Future considerations
The panel advocated for expanded clinical implementation of fluorescence imaging and development of laparoscopic-compatible models. Further studies are needed to evaluate outcomes stratified by comorbidities and to establish best practices across surgical settings. A follow-up consensus meeting is planned to review adoption trends and clinical impact.
Conclusion
The panel reached a consensus that fluorescence imaging is a technology that has the potential to improve surgical wound care by introducing objective, real-time bacterial visualization throughout the perioperative continuum (Table 1). Pre-operatively, it may assist with treatment planning, patient education, and interdisciplinary collaboration. Intra-operatively, it has the potential to improve debridement accuracy and graft outcomes, while post-operatively, it enables ongoing monitoring to pre-empt complications. This potentially could reduce the incidence of SSIs, enhancing surgical precision, and supporting antimicrobial stewardship. Fluorescence imaging may address some of the key challenges in modern surgical practice.

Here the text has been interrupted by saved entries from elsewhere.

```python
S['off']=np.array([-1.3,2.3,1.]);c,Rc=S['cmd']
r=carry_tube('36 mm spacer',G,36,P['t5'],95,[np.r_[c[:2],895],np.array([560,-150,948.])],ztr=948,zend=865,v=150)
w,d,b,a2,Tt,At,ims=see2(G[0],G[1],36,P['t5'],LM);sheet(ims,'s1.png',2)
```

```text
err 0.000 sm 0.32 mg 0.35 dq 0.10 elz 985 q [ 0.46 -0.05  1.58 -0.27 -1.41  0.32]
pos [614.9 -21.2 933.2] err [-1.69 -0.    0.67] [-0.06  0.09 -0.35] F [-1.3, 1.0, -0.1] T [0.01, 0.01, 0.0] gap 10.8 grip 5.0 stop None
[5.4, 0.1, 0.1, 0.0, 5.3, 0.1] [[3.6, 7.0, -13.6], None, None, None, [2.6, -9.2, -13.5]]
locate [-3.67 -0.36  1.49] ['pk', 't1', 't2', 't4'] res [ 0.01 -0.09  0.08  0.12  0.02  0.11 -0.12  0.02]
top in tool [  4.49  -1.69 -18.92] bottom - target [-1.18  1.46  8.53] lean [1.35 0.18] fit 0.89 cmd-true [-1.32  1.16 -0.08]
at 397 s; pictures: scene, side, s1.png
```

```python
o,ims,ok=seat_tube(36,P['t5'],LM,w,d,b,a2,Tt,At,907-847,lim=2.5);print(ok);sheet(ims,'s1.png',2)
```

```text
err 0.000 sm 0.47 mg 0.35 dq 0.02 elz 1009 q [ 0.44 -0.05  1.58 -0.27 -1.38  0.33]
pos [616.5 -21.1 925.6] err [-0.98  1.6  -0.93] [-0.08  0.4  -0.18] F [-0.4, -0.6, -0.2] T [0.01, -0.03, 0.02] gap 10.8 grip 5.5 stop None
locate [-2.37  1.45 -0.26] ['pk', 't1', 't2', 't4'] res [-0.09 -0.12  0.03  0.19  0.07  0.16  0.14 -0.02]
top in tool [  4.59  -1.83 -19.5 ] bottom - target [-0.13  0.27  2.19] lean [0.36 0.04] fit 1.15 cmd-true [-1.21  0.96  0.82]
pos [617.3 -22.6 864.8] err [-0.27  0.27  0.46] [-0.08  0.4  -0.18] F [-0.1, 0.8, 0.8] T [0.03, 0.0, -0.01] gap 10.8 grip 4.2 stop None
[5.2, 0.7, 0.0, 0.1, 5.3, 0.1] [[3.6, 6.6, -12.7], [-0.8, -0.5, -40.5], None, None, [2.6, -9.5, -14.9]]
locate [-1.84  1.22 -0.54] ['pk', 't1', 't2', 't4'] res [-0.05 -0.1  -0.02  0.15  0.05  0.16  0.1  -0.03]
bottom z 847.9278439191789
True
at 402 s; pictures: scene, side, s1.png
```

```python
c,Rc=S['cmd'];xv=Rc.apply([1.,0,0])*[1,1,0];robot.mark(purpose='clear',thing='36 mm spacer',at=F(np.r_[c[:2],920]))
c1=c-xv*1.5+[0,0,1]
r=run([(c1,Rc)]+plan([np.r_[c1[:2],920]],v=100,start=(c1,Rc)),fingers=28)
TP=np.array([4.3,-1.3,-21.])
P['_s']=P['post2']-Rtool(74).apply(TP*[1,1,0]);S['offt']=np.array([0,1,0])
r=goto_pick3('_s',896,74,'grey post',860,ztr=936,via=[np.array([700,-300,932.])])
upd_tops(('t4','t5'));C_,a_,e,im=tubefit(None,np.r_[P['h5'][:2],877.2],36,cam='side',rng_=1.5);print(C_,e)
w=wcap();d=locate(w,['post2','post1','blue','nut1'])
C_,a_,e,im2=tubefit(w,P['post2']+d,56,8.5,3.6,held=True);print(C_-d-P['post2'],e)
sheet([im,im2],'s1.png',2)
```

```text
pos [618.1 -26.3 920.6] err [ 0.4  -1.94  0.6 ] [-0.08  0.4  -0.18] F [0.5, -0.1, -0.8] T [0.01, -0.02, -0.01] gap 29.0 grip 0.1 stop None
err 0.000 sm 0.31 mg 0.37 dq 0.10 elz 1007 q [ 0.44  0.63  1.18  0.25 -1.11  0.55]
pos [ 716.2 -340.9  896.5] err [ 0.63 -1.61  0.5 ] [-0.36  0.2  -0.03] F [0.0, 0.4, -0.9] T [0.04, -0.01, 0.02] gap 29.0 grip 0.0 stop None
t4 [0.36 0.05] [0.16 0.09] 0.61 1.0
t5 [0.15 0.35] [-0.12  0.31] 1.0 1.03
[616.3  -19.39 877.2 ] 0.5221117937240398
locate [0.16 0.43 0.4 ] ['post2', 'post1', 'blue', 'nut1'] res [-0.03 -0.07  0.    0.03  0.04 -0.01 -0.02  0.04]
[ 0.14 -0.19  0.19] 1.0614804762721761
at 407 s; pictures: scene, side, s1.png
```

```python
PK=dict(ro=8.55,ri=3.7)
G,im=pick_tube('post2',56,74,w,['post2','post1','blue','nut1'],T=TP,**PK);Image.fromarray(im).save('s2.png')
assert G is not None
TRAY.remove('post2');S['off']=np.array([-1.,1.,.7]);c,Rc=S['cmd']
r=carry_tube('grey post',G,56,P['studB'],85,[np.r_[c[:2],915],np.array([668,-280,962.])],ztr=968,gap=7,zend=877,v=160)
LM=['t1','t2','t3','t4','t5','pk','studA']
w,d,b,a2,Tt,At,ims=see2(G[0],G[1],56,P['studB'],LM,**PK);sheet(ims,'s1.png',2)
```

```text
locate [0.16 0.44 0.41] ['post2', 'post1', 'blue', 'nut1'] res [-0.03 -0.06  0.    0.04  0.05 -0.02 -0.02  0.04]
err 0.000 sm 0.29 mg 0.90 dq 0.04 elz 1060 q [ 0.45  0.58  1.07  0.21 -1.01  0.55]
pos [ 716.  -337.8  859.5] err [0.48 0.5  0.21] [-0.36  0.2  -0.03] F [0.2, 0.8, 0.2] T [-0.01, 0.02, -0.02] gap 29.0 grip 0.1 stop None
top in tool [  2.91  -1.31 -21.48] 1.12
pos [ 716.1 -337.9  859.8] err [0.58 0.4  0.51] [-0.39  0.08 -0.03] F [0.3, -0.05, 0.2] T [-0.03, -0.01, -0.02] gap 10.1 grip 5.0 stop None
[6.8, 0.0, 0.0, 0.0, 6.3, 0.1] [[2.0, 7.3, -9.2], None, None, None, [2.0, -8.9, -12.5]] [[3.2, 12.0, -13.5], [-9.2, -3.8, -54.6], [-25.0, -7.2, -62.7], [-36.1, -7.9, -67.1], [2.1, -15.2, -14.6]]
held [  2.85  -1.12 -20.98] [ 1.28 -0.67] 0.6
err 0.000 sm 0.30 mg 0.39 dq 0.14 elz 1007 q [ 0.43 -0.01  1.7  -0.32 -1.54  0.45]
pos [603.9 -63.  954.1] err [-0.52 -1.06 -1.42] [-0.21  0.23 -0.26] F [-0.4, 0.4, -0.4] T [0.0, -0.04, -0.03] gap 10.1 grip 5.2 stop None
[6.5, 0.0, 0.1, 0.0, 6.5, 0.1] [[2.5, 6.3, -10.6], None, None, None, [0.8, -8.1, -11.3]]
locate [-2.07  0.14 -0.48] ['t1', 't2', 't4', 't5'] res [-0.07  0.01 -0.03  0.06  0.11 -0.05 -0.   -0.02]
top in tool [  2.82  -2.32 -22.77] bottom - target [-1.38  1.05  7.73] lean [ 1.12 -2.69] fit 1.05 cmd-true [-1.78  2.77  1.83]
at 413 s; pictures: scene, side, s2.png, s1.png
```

TABLE 1 Summary of consensus statements
| Statement 1 | Fluorescence imaging should be incorporated into pre-operative assessment to objectively identify wounds with elevated bacterial burden, enabling risk stratification, tailored protocol planning, patient education, and interdisciplinary collaboration. |
| Statement 2 | Real-time use of fluorescence imaging intra-operatively is recommended to confirm an aseptic surgical field and subsequently to improve debridement accuracy, surgical and graft outcomes. |
| Statement 3 | Post-operative fluorescence imaging at early follow-up (1-2 weeks) enables timely detection of subclinical bacterial burden, facilitates monitoring of therapeutic response, and supports escalation protocols thereby enhancing early intervention and reducing the risk of surgical site infections. |
The authors anticipate more specialties may integrate fluorescence imaging into their workflows, and the evidence base will grow, strengthening its role as a standard adjunct in surgical management. Future developments, including laparoscopic and robotic-compatible imaging platforms, will further expand its utility in minimally invasive and complex surgical procedures. Given its cost-effectiveness, ease of use, and growing body of supportive evidence, the MolecuLight imaging device and similar tools are poised to redefine best practices in surgical wound care.